Hak Anak Berhadapan dengan Hukum Terabaikan

JAKARTA  – Penerapan Undang-Undang Nomor 11 Tahun 2012 tentang Sistem Peradilan Pidana Anak (SPPA) dinilai belum maksimal. Hal ini antara lain bisa dilihat dari masih terabaikannya hak-hak anak berhadapan dengan hukum (ABH).
“Hak yang diabaikan seperti hak melanjutkan pendidikan, bertemu keluarga, hingga penetapan penahanan sebagai upaya terakhir,” kata Komisioner Komisi Perlindungan Anak Indonesia Jasra Putra kepada HARIAN NASIONAL di Jakarta, Jumat (10/8).
Jasra menjelaskan, spirit UU Nomor 11 Tahun 2012 harus dipahami semua pihak. Pemahaman ini tak terkecuali saat ABH ditangani pihak kepolisian. Penangan kasus perlu memerhatikan kepentingan terbaik untuk anak.
“Sehingga negara tidak merenggut masa depan terbaik mereka,” ujarnya.
Jasra menilai, aspek yang mengalami kemajuan terkait UU Nomor 11 Tahun 2012 tentang SPPA baru sebatas mengenai ketentuan diversi dan restorative justice.
Kementerian Hukum dan Hak Asasi Manusia (Kemenkum HAM) mencatat, sejak Januari hingga Mei 2018 tahanan anak berjumlah 978 orang. Sementara narapidana anak sebanyak 2.623 orang.

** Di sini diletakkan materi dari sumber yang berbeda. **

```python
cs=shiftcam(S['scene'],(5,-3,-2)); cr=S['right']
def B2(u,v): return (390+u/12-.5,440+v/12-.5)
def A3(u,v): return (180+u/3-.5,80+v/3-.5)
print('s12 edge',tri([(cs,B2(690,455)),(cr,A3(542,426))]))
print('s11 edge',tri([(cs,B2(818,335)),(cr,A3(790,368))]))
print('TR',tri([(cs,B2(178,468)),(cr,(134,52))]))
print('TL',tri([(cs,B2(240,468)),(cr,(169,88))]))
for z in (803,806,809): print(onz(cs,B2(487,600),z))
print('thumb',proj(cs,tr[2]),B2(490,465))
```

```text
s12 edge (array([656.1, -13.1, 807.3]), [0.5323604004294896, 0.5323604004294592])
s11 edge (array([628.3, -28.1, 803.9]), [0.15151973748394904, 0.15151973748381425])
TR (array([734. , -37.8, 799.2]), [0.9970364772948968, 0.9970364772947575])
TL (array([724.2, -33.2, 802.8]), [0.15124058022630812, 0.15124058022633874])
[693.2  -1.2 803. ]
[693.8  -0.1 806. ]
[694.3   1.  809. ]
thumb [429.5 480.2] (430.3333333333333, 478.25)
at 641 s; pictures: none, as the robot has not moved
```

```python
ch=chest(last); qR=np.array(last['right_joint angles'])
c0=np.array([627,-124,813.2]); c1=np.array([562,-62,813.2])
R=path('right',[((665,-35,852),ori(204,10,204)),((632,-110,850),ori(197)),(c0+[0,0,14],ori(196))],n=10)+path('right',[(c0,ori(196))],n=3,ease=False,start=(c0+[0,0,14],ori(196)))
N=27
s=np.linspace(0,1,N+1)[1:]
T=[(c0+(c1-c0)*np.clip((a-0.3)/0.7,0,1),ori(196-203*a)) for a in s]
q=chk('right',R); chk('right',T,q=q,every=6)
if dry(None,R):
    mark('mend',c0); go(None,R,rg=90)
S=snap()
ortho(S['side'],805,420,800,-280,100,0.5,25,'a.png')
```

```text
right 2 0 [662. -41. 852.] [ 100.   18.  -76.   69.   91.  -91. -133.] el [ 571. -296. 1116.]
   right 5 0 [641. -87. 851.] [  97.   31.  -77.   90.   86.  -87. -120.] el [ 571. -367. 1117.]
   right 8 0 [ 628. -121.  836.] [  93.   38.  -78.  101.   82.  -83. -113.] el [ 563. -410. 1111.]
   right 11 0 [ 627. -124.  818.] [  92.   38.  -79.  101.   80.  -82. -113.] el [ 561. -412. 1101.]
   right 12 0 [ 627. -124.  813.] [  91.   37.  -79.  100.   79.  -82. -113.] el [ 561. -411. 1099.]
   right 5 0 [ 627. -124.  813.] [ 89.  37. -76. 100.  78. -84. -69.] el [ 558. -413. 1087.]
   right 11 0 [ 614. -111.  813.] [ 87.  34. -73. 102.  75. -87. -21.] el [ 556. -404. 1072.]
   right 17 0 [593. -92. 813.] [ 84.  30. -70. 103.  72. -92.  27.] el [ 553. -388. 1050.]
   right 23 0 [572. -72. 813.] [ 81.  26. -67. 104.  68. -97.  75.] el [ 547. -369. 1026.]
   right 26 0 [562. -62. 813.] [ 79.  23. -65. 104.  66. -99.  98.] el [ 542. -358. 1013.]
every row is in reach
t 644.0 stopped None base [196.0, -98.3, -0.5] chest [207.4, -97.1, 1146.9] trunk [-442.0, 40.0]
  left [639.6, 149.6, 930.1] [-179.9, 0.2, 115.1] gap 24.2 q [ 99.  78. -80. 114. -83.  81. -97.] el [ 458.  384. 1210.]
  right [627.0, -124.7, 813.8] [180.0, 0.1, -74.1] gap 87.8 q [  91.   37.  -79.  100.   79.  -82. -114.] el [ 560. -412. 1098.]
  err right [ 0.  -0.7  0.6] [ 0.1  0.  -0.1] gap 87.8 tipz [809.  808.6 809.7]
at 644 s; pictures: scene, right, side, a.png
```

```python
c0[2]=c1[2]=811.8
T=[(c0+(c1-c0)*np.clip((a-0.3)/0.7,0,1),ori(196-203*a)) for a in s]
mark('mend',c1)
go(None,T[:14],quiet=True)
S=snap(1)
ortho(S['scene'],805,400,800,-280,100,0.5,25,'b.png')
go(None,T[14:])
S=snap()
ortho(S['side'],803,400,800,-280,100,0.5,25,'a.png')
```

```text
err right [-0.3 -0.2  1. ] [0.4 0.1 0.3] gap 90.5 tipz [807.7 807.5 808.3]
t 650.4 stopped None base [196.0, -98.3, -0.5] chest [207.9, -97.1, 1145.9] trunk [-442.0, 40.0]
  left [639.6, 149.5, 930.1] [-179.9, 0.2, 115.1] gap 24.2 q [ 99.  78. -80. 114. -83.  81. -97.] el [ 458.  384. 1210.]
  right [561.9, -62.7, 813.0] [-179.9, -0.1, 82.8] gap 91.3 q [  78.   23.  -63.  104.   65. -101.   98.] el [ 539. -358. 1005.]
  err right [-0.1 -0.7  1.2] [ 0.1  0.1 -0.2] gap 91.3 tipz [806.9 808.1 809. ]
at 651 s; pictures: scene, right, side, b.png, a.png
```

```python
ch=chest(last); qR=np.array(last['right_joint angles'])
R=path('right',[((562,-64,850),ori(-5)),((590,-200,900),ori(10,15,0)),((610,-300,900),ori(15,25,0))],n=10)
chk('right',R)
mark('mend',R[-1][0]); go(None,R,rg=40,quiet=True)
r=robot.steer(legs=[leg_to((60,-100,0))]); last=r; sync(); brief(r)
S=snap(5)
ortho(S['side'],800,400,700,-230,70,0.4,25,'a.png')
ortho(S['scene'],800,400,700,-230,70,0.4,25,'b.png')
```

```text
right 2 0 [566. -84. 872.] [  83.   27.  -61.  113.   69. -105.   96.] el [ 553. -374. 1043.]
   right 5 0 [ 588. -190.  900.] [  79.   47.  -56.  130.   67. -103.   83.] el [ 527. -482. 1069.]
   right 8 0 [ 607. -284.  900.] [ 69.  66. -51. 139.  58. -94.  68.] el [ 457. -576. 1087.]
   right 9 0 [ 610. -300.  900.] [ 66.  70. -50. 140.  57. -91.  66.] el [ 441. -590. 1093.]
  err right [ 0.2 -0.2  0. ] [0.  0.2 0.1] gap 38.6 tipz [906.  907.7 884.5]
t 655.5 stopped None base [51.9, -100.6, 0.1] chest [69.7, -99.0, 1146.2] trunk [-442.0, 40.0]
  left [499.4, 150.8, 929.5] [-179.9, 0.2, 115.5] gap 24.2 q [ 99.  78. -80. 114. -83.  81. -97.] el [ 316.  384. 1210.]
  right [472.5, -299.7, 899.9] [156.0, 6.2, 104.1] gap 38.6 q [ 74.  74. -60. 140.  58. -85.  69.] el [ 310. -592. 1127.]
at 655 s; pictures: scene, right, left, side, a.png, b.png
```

Advokat Lembaga Bantuan Hukum APIK Veny Siregar mengingatkan, penerapan UU Nomor 11 Tahun 2012 perlu ditingkatkan. Dia mencontohkan, proses diversi — penyelesaian perkara anak dari peradilan pidana ke proses peradilan nonpidana-pada beberapa kasus seksual berjalan tanpa pengawasan yang jelas.Menurut Veny, diversi memang harus disepakati kedua belah pihak, yaitu korban dan pelaku. Namun, praktik yang terjadi sejauh ini, keputusan menyangkut proses diversi hanya diputuskan atau bahkan dipaksakan kepada korban dan keluarga.
“Terlebih kalau pelaku berkeinginan membayar sejumlah uang,” katanya.
Asisten Deputi Perlindungan Anak Berhadapan Hukum Kementerian Pemberdayaan Perempuan dan Perlindungan Anak Hasan mengakui, implementasi penerapan UU Nomor 11 Tahun 2012 masih terkendala. Menurut dia, banyak aparat hukum yang belum diberikan pelatihan mengenai SPPA.
Selain itu, dikatakan Hasan, fasilitas Lembaga Pembinaan Khusus Anak (LPKA) untuk ABH belum mencukupi. Dia mencontohkan, tidak menyediakan kegiatan-kegiatan rekreasional.
“Kemenkum HAM perlu juga didorong untuk menyiapkan sarana prasarana agar hak-hak anak di LPKA terpenuhi,” tuturnya.